It's amazing how far I can get from me. I can spend so much time jumping into other peoples' heads, playing all the guessing games that get you no where, that keep you lost and losing.
Today has been wonderful. Truly. I am me. Yes, again, I have fallen back into this body, and I can feel the weight of it. I know the weight of it. It is familiar to me, and it is good. It is a good body. I am not ashamed of myself, today. I have no eyes watching, but for the two professors I met with today, and though one of them always tends to make me feel a bit intimidated--a bit lost and unprepared like I need to start winding up for the big race--the other was so kind and encouraging. I felt very warm leaving her office.
I spent some time at Grand Valley's library, while I was on campus, and found my favorite spot on the third floor. Whenever I have set foot in that library, even while I went to school there, I always would go straight for this very old tattered Carl Sandburg collection. I love it. I love it with my whole heart. His poems have touched me, deep. I run my finger over them and I feel him writing them, I feel him looking out on waves, women, his wife. I feel his words, homey, like the one he uses to refer to his wife, his Pal. Because I can't paste them here, for some reason, look up, "Clean Hands," and "Let Love Go On," and "Mag."
I feel quiet today. Quiet and warm and at home. I am at Lemonjello's in Holland, headphones full of Melody Gardot, Carla Bruni, Great Lake Swimmers. I like to go slow. I was made for slow. I have needed to have this time. To be.
I'm wondering if another factor in me feeling very much myself, very comfortable and real, as if my edges have rounded over and I am less jumping into heads, but resting in my own, seeing out my eyes, enjoying the atmosphere in a calm, organic sort of way, is that I've just finished writing twelve pages in my jouranl. Yes, I wrote everything. Every detail. I did my overanalyzing and wrote about my new feeling that overanalyzing is a big waste of my time and energy, and has lost me some good moments in exchange for wild eyed crazy-brain activity.
I wrote about losing myself by feeling insecure, by being adamant that I am no good. I feel like in my crazy-brainedness lately, I kept jumping between trying to feel worthy, and falling incredibly short of that. As all people seem to do, I wish I could go back. I wish I could go back to that brain and say, "Hey Sweetheart. It's alright. You're good, right now. Let yourself."
I'm glad to be back, and still feel a little foolish about my foolishness. But still, I came back. And I feel good now. I'm worrying about things. I'm researching jobs, internships, graduate school programs. I've been spending hours with my eyes wide as fear, working the computer screen up and down, reminding myself to breathe, reminding myself that this is not the end, that there are years ahead, and big chances ahead, and that hope is still here, and maybe some things are attainable. Maybe I haven't missed the boat. And if I have, it'll be back around in time.

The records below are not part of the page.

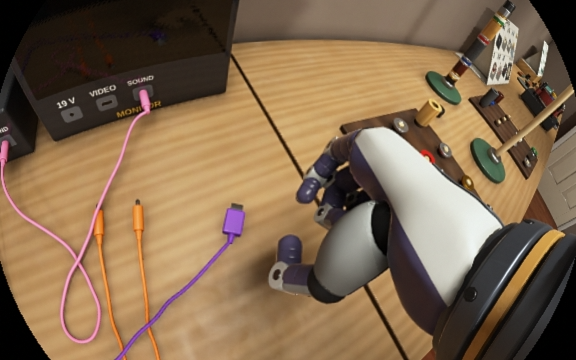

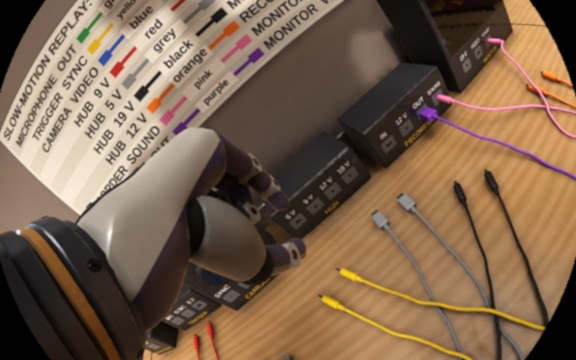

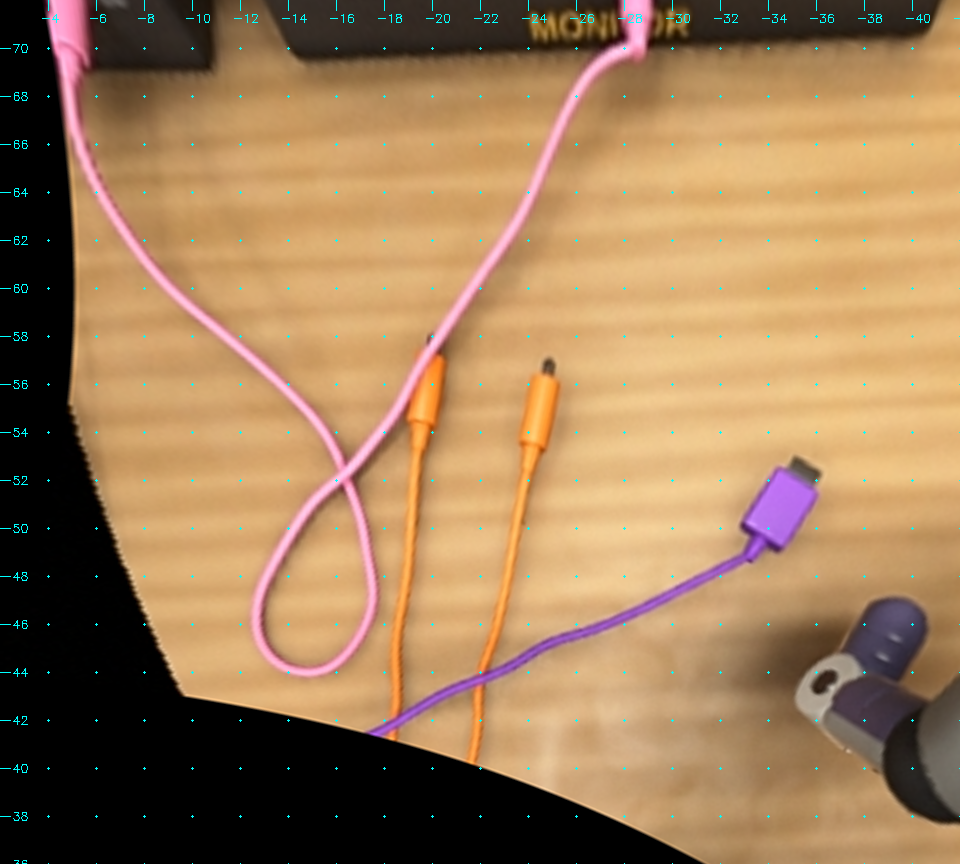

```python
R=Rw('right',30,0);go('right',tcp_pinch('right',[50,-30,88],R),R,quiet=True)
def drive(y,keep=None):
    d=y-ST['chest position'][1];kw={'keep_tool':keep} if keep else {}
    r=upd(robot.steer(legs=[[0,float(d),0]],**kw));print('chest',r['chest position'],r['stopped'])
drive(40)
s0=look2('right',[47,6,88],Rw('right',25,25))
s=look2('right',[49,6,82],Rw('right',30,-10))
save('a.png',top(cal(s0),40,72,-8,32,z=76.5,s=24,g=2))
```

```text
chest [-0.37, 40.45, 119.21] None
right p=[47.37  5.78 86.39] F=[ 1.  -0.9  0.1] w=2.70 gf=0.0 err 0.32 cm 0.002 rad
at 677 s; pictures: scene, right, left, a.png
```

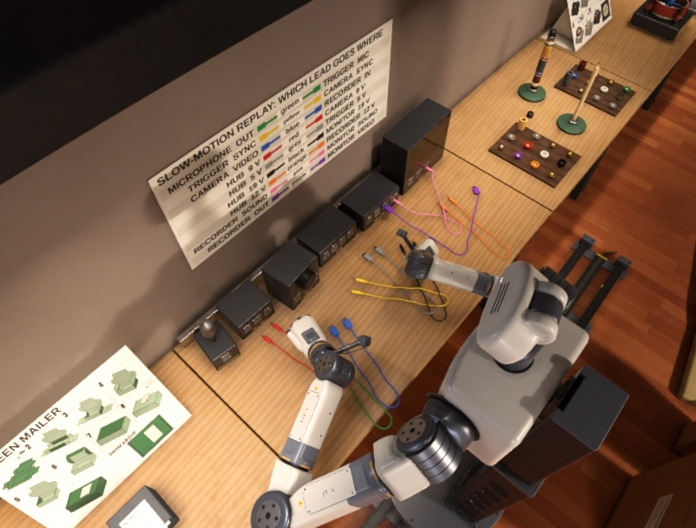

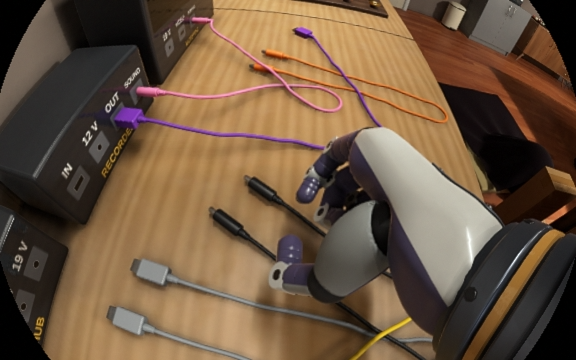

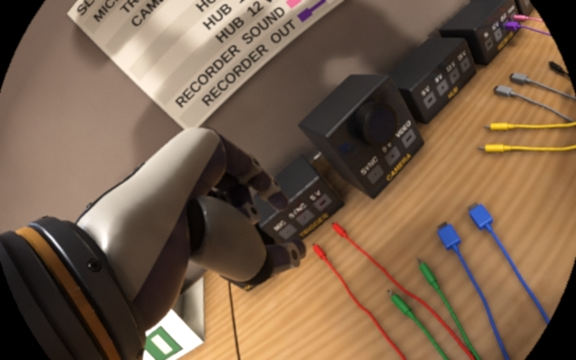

Sometimes I feel like God is after me. I called about some jobs I'd applied for, and I had connections, and the positions apparently had been filled just as I turned in my application. I looked up any job possibilities online and nothing seems remotely promising, or even legitimate. I'm looking at graduate schools, thinking about the people I know who've gotten in and how they were so much more involved with things on campus, and I was always so busy working multiple jobs. Sometimes I feel screwed.
Truth be told, I may not have really tried yet. I know I'm scared. I'm really scared of taking a path, and missing out on a bunch of other paths; missing out on the other landscapes, cities, people, friends, lovers. I don't want to take the wrong path.
But I was thinking about this on my drive out to Holland. Is it possible, if we believe in any sort of diety, the Christian God perhaps, that we could take the wrong path? And what is predestination after all--how far does it extend? Are God's hands at my shoulders always, when I'm meeting my friends by accident at a coffee shop, when some stranger and I click, when my poem finally works, when I make the big mistake of losing myself in worry and fear and insecurity? Where is God? And what is he doing? I've asked these questions before. I've gotten answers.
I just don't want to choose wrong, you know. I don't want to miss out. I really don't want to miss out.
Amidst the questions, the deep swelling worried hope that I will take some course that will meet me with some sort of good life, maybe not perfect, maybe not bright and cheery, but organically beautiful, smelling of earth, smelling like morning breath and nasty cars, and good, like morning bodies, open as broken seeds, vibrant as the first stem of grass lifting her forefinger to the air.